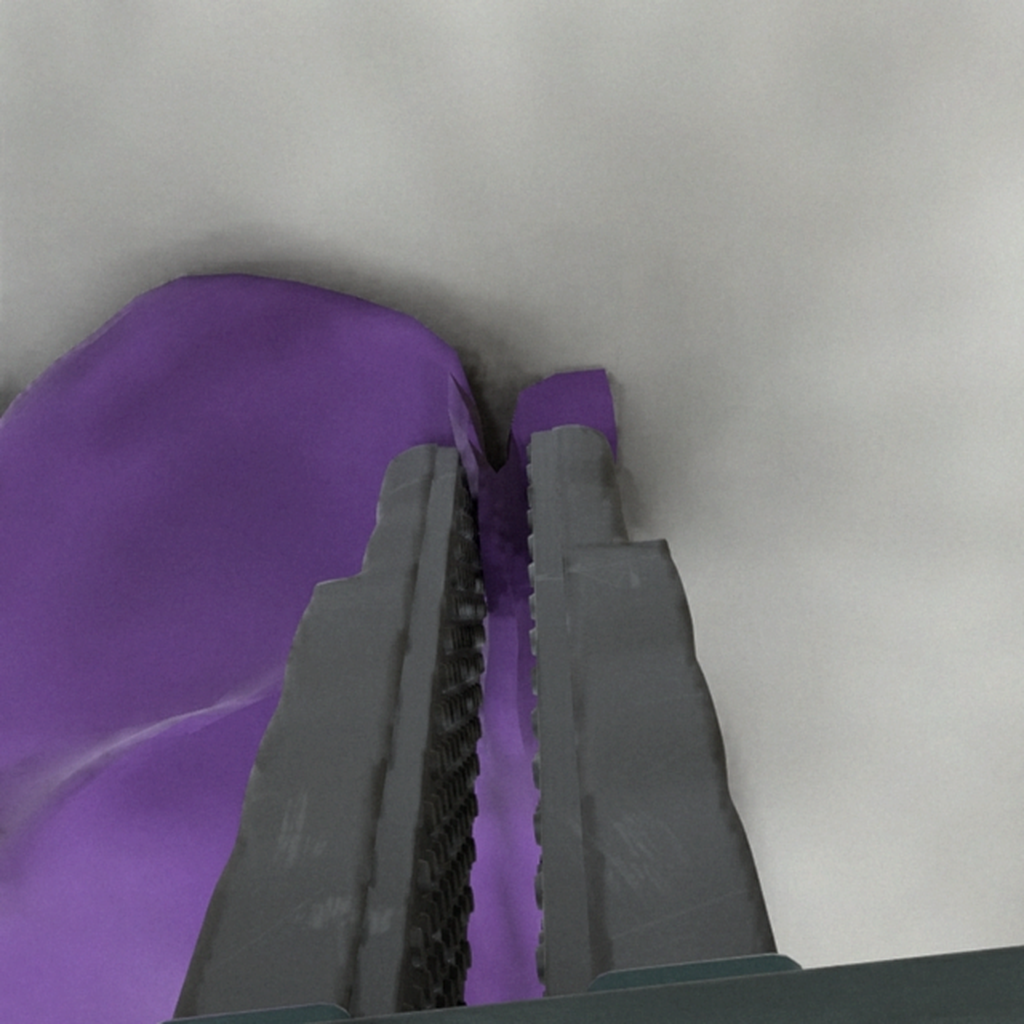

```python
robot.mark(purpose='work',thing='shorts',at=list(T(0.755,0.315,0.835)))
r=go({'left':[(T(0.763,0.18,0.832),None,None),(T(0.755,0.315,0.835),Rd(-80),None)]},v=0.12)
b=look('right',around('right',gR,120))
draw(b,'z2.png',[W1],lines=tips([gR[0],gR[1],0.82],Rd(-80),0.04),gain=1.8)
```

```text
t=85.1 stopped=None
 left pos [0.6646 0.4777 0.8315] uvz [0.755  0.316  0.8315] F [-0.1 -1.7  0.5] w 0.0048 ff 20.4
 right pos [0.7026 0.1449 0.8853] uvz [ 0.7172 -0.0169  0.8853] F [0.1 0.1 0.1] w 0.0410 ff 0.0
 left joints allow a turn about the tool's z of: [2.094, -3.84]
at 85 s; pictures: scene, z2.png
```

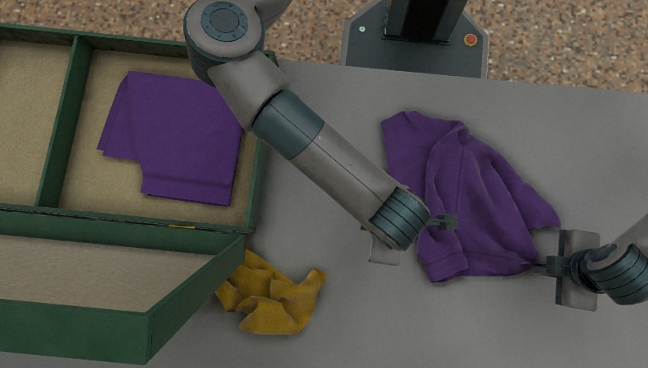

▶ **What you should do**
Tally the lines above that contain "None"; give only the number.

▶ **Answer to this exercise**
2